I’m happy to report progress with breaking out the internal MIDI traffic within the Akai MPK Mini Play (first generation). Before reading ahead, I recommend reading my previous posts about Akai MPK Mini Play internals:

The second post, in particular, shows how I brought the internal MIDI signals out from the main printed circuit board.

For the moment, I am focused on the communication between the Arm microcontroller and the Dream S.A.S. SAM2635 synthesis chip:

            Arm       TX  ----> MIDI IN (RX)     Dream 
Microcontroller SAM2635
USART RX <---- MIDI OUT (TX) Synthesizer

The Arm microcontroller sends MIDI messages to the SAM2635. For this round of analysis, Mini Play INTERNAL SOUNDS are turned ON. A future post will address the case when INTERNAL SOUNDS are turned OFF.

When INTERNAL SOUNDS are enabled, the key strikes, pad hits, knob turns and joystick movements cause the Arm software to transmit MIDI messages to the SAM2635. These MIDI messages are encoded for and are meaningful to the SAM2635. They are not the same as the messages sent through the USB port, i.e., the user-defined MIDI CCs, etc. (USB messages are sent when INTERNAL SOUNDS are OFF.)

Persistence leads to discovery

At the end of my second post, I noted my failure to monitor the message traffic from the Arm to the SAM2635. I performed additional experiments which eventually paid off.

First, I observed the signal from Arm TX to the SAM2635 MIDI IN (RX) pin using a Gabotronics Xminilab USB oscilloscope and logic analyzer. I tried the Gabotronics protocol sniffer. Unfortunately, the Gabotronics protocol sniffer does not support the standard MIDI baud rate, 31,250 baud. The SAM2635 can communicate MIDI at 31,250, 34,800 and 200,000 baud. The 200,000 baud rate is reserved for USB debug, so it’s use is unlikely in this case. The protocol sniffer displayed HEX gibberish at 34,800.

I switched the Gabotronics to logic analyzer mode and observed the serial data signal.

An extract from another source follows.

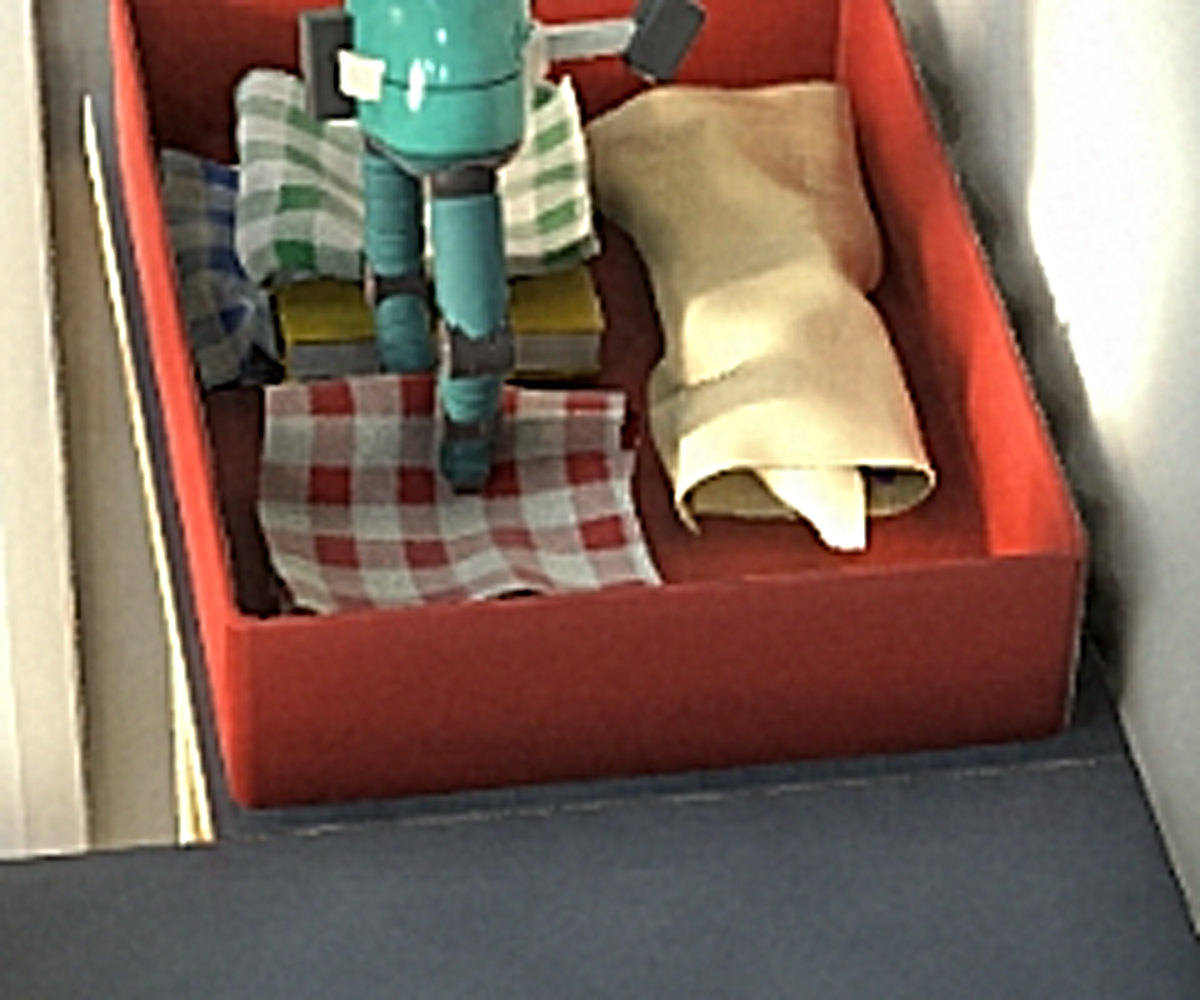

Yes, I found data and the data are repeatable, i.e., hit a C on the keyboard and you get the same bit sequence every time.

I estimated 8 serial bits per oscilloscope time division (256 usec). Do the math and the data rate is 31,250. The MIDI is there; I just need to sense it properly.

I connected the MIDI signal to the MIDI OUT side of the UBLD.IT MIDI breakout board. I sent MIDI from the UBLD.IT to the Genos MIDI IN port. Success! The Akai Mini Play can play notes and change patches on the Genos.

Instead of monitoring the MIDI message stream via MIDI-OX on a Windows PC, I used the LOG display in the MIDI Designer app on iPad. The MIDI interface in this case is an old IK Multimedia iRig MIDI. Success, again! Now I can see the MIDI messages and, indeed, they are targeted for SAM2635.

I can only surmise that my Roland (Edirol) UM-2EX MIDI interface cannot detect the signal transmitted by the UBLD.IT. I couldn’t get a Sparkfun breakout board to work with the UM-2EX either. If I want to use MIDI-OX on PC for monitoring, I’ll need to try another USB MIDI interface (perhaps my old EMU).

SAM2635 message summary

Well, franky, that’s all good news. Here is a short summary of the MIDI messages that I observed. The Akai Mini Play sends a flurry of messages to the SAM2635 when power is first turned on.

Program change also causes a flurry of messages to be sent. Here is an example program change:

B0 01 00                        CC#1 Modulation wheel 
E0 00 40 Pitch bend (center)
F0 7F 7F 04 01 00 7F F7 GM Master volume
B0 0B 7F CC#11 Expression
B0 4A 66 CC#74 TVF cutoff frequency
B0 5B 0E CC#91 Reverb send level
B0 47 00 CC#71 TVF resonance
B0 5D 00 CC#93 Chorus send level
B0 49 00 CC#73 Envelope attack time
B0 48 38 CC#72 Envelope release time
B0 63 37 B0 62 00 B0 06 48 Equalizer low band
B0 63 37 B0 62 00 B0 06 48 Equalizer low band
B0 63 37 B0 62 03 B0 06 40 Equalizer high band

Some set-up messages are duplicated. I’ve seen this kind of behavior in other synths and sequencers.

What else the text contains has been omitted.